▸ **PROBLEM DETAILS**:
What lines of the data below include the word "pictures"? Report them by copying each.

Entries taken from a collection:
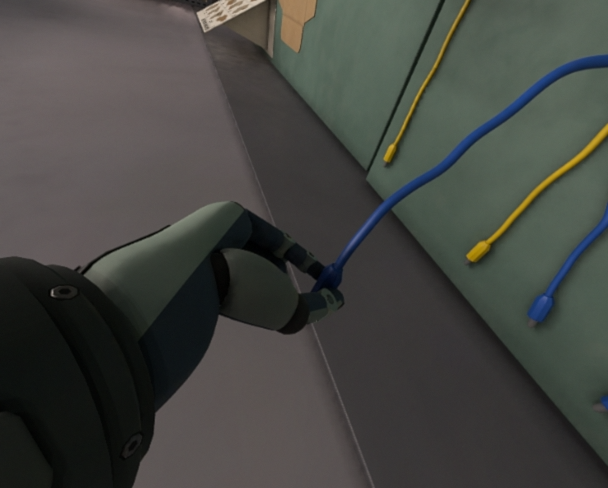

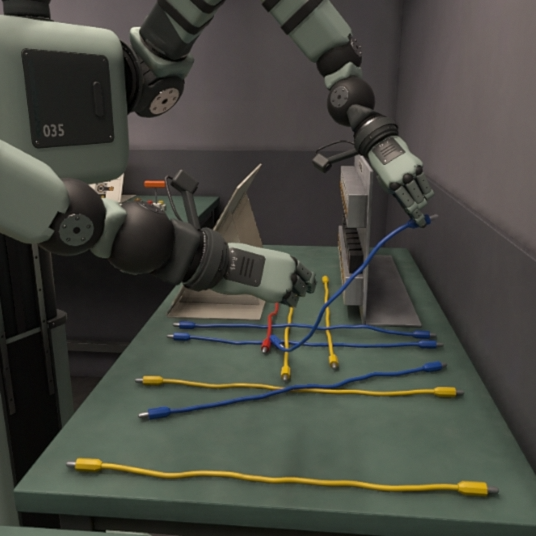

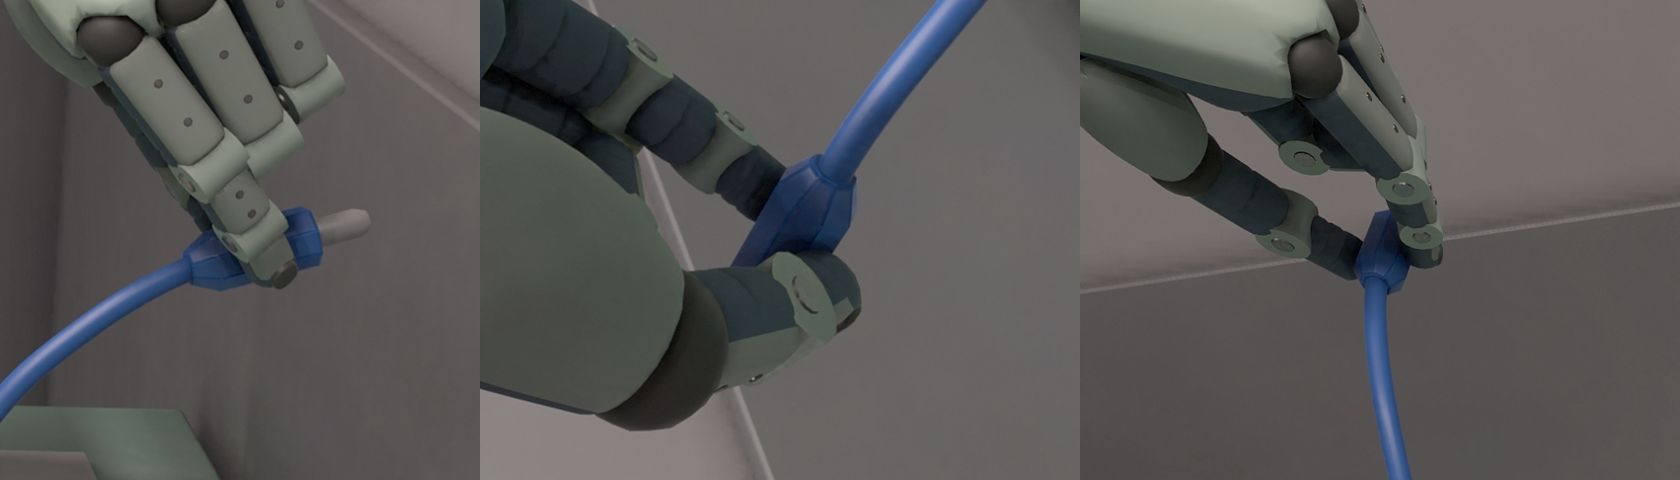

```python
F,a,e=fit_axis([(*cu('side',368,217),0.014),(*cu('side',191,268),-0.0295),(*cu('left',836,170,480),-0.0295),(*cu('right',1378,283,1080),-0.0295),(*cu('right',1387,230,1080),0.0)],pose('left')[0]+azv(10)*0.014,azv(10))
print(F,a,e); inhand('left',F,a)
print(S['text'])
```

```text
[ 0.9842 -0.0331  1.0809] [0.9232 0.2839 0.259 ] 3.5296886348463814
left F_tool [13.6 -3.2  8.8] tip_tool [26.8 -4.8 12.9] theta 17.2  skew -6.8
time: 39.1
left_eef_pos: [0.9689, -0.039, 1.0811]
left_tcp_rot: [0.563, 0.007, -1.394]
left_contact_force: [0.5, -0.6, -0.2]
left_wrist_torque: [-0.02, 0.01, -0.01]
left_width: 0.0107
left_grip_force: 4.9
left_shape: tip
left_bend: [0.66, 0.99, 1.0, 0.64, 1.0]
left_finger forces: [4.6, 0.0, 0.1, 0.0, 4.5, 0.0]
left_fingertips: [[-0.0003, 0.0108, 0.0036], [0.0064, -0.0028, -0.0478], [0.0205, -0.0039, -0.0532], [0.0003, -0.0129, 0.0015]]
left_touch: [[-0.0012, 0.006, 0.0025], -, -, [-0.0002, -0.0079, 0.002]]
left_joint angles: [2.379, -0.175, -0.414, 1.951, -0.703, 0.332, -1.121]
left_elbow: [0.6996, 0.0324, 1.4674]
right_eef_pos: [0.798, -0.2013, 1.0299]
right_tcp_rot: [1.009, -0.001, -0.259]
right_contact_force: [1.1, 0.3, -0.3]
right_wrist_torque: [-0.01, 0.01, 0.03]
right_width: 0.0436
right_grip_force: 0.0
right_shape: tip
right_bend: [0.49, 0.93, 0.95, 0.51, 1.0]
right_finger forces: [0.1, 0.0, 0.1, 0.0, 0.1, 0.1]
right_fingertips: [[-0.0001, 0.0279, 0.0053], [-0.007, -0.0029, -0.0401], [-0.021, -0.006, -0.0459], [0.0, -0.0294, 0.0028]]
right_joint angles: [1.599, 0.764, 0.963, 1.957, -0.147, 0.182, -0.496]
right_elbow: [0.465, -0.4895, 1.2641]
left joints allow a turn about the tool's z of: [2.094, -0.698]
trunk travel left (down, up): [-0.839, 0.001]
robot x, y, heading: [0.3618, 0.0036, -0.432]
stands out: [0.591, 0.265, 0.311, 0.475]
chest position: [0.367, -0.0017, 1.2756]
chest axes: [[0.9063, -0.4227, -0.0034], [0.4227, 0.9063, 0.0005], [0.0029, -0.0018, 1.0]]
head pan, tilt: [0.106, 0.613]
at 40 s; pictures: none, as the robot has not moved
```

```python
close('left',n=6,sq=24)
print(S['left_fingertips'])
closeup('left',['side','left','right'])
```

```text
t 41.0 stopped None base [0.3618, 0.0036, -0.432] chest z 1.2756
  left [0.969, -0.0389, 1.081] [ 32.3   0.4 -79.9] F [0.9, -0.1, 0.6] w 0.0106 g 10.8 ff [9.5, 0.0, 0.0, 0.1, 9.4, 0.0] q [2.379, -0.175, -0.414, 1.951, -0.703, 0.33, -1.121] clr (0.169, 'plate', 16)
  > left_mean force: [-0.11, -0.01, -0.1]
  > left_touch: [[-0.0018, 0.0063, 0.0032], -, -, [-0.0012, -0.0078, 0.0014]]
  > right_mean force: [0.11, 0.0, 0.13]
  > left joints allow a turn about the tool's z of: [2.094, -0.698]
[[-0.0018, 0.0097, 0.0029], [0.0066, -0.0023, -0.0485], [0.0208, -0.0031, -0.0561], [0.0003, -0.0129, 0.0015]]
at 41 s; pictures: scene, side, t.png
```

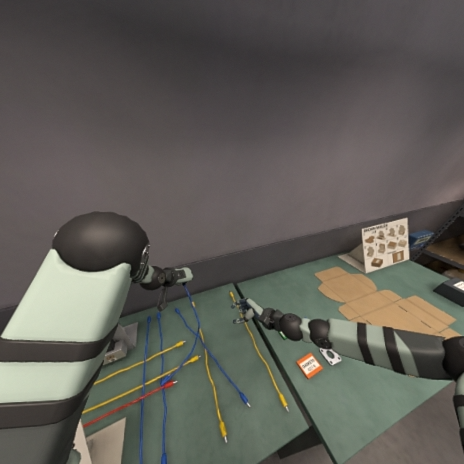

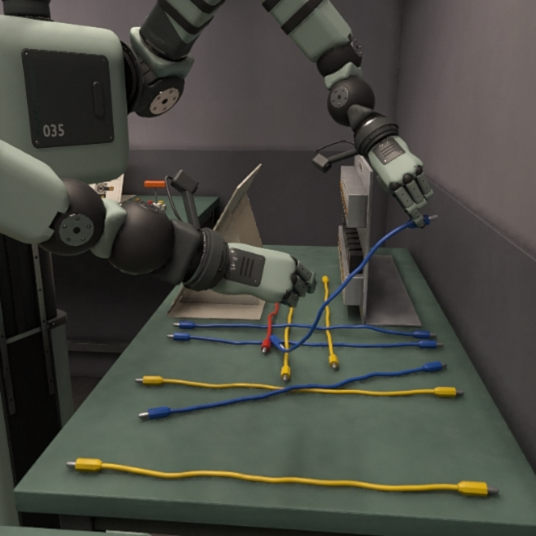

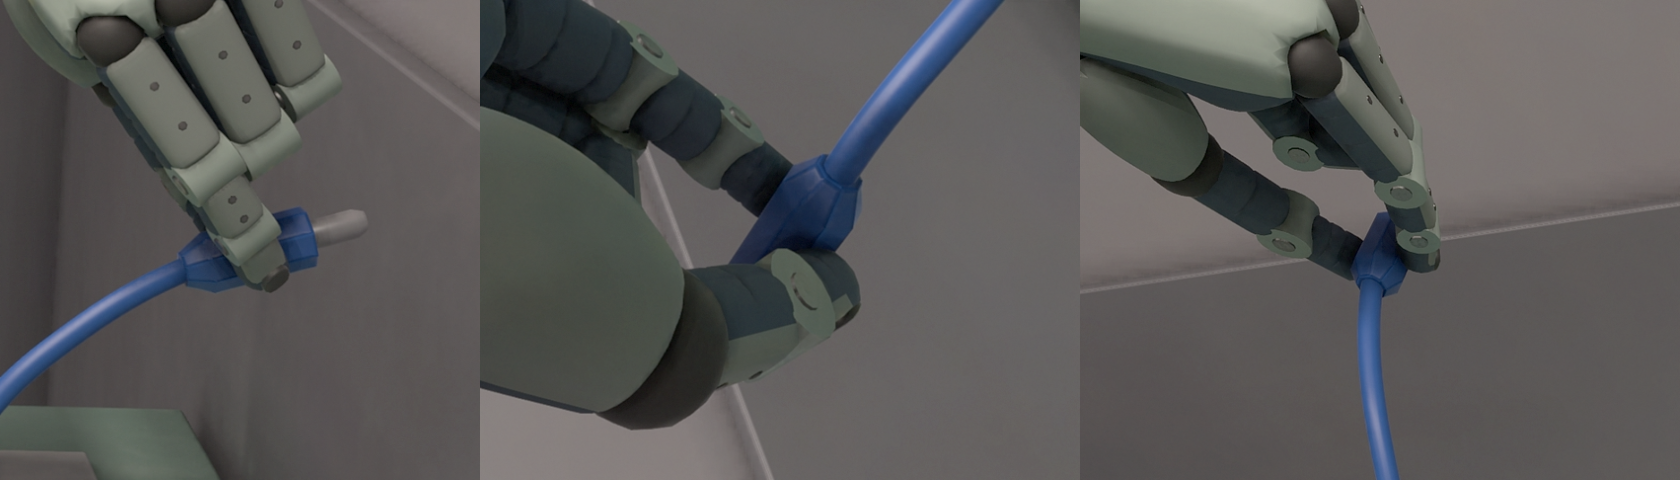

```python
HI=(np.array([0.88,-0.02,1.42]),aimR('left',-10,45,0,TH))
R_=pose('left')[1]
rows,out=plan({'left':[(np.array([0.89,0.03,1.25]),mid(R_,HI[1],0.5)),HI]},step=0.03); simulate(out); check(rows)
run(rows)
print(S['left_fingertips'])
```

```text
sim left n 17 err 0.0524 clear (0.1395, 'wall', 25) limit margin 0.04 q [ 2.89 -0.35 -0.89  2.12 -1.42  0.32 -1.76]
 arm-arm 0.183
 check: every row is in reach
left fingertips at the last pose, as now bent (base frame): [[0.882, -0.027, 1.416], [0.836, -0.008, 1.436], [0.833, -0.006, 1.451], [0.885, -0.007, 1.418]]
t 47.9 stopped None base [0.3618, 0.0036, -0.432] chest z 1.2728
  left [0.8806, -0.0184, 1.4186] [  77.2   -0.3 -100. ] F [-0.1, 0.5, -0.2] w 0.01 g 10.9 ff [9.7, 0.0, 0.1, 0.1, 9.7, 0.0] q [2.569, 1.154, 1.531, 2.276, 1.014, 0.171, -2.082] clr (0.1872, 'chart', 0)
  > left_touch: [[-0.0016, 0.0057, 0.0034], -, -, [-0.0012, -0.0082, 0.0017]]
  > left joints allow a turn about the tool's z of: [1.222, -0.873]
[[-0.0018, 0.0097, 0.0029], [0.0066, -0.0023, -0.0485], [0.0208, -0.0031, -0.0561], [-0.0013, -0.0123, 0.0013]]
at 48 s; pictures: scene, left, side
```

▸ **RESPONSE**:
at 40 s; pictures: none, as the robot has not moved
at 41 s; pictures: scene, side, t.png
at 48 s; pictures: scene, left, side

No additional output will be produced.